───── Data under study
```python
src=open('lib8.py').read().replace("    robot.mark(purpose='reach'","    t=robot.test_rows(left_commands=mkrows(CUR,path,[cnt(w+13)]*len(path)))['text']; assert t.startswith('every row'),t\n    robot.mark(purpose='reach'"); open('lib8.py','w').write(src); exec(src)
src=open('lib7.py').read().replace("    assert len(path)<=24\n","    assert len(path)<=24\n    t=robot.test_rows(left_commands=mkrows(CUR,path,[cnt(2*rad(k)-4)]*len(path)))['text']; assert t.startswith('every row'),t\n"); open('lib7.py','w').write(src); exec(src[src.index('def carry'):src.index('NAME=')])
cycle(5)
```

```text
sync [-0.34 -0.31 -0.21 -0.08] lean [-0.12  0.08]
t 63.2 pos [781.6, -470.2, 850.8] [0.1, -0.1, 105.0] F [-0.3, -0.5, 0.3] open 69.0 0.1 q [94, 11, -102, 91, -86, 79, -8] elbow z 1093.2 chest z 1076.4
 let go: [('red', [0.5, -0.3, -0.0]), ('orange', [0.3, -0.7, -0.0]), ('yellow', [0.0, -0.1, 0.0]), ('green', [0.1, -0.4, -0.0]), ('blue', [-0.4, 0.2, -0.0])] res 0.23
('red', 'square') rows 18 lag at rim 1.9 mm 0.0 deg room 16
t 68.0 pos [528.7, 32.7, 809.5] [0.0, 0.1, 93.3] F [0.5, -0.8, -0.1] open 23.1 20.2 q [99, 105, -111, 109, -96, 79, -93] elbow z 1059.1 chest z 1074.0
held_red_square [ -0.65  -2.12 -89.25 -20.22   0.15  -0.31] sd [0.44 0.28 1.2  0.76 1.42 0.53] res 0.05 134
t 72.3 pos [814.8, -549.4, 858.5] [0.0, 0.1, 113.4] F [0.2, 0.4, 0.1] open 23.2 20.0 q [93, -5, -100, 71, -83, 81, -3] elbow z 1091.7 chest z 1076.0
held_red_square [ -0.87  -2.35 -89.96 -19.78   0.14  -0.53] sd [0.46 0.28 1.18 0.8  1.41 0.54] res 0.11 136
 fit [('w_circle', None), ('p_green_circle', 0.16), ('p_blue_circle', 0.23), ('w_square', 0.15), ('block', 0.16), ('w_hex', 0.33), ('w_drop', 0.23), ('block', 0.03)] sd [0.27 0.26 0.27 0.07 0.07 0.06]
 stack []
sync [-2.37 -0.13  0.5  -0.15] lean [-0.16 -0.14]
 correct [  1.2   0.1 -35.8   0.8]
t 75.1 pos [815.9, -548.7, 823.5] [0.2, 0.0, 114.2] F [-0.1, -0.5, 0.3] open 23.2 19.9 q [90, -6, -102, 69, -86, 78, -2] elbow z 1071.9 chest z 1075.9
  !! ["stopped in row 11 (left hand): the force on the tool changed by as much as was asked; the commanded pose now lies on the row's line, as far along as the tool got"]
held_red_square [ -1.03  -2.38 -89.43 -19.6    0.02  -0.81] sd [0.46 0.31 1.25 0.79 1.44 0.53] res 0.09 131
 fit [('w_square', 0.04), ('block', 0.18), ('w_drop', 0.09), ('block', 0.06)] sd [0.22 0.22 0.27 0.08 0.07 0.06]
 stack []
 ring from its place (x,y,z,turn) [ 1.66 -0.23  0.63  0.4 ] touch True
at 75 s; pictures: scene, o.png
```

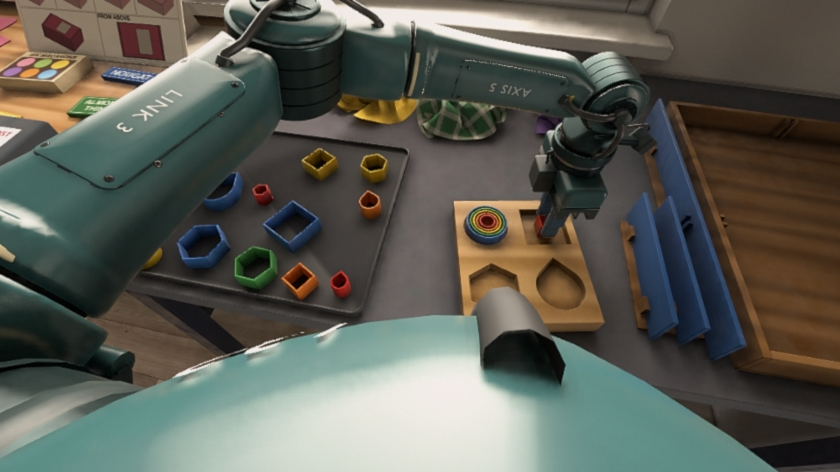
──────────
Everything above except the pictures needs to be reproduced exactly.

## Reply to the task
```python
src=open('lib8.py').read().replace("    robot.mark(purpose='reach'","    t=robot.test_rows(left_commands=mkrows(CUR,path,[cnt(w+13)]*len(path)))['text']; assert t.startswith('every row'),t\n    robot.mark(purpose='reach'"); open('lib8.py','w').write(src); exec(src)
src=open('lib7.py').read().replace("    assert len(path)<=24\n","    assert len(path)<=24\n    t=robot.test_rows(left_commands=mkrows(CUR,path,[cnt(2*rad(k)-4)]*len(path)))['text']; assert t.startswith('every row'),t\n"); open('lib7.py','w').write(src); exec(src[src.index('def carry'):src.index('NAME=')])
cycle(5)
```

```text
sync [-0.34 -0.31 -0.21 -0.08] lean [-0.12  0.08]
t 63.2 pos [781.6, -470.2, 850.8] [0.1, -0.1, 105.0] F [-0.3, -0.5, 0.3] open 69.0 0.1 q [94, 11, -102, 91, -86, 79, -8] elbow z 1093.2 chest z 1076.4
 let go: [('red', [0.5, -0.3, -0.0]), ('orange', [0.3, -0.7, -0.0]), ('yellow', [0.0, -0.1, 0.0]), ('green', [0.1, -0.4, -0.0]), ('blue', [-0.4, 0.2, -0.0])] res 0.23
('red', 'square') rows 18 lag at rim 1.9 mm 0.0 deg room 16
t 68.0 pos [528.7, 32.7, 809.5] [0.0, 0.1, 93.3] F [0.5, -0.8, -0.1] open 23.1 20.2 q [99, 105, -111, 109, -96, 79, -93] elbow z 1059.1 chest z 1074.0
held_red_square [ -0.65  -2.12 -89.25 -20.22   0.15  -0.31] sd [0.44 0.28 1.2  0.76 1.42 0.53] res 0.05 134
t 72.3 pos [814.8, -549.4, 858.5] [0.0, 0.1, 113.4] F [0.2, 0.4, 0.1] open 23.2 20.0 q [93, -5, -100, 71, -83, 81, -3] elbow z 1091.7 chest z 1076.0
held_red_square [ -0.87  -2.35 -89.96 -19.78   0.14  -0.53] sd [0.46 0.28 1.18 0.8  1.41 0.54] res 0.11 136
 fit [('w_circle', None), ('p_green_circle', 0.16), ('p_blue_circle', 0.23), ('w_square', 0.15), ('block', 0.16), ('w_hex', 0.33), ('w_drop', 0.23), ('block', 0.03)] sd [0.27 0.26 0.27 0.07 0.07 0.06]
 stack []
sync [-2.37 -0.13  0.5  -0.15] lean [-0.16 -0.14]
 correct [  1.2   0.1 -35.8   0.8]
t 75.1 pos [815.9, -548.7, 823.5] [0.2, 0.0, 114.2] F [-0.1, -0.5, 0.3] open 23.2 19.9 q [90, -6, -102, 69, -86, 78, -2] elbow z 1071.9 chest z 1075.9
  !! ["stopped in row 11 (left hand): the force on the tool changed by as much as was asked; the commanded pose now lies on the row's line, as far along as the tool got"]
held_red_square [ -1.03  -2.38 -89.43 -19.6    0.02  -0.81] sd [0.46 0.31 1.25 0.79 1.44 0.53] res 0.09 131
 fit [('w_square', 0.04), ('block', 0.18), ('w_drop', 0.09), ('block', 0.06)] sd [0.22 0.22 0.27 0.08 0.07 0.06]
 stack []
 ring from its place (x,y,z,turn) [ 1.66 -0.23  0.63  0.4 ] touch True
at 75 s; pictures: scene, o.png
```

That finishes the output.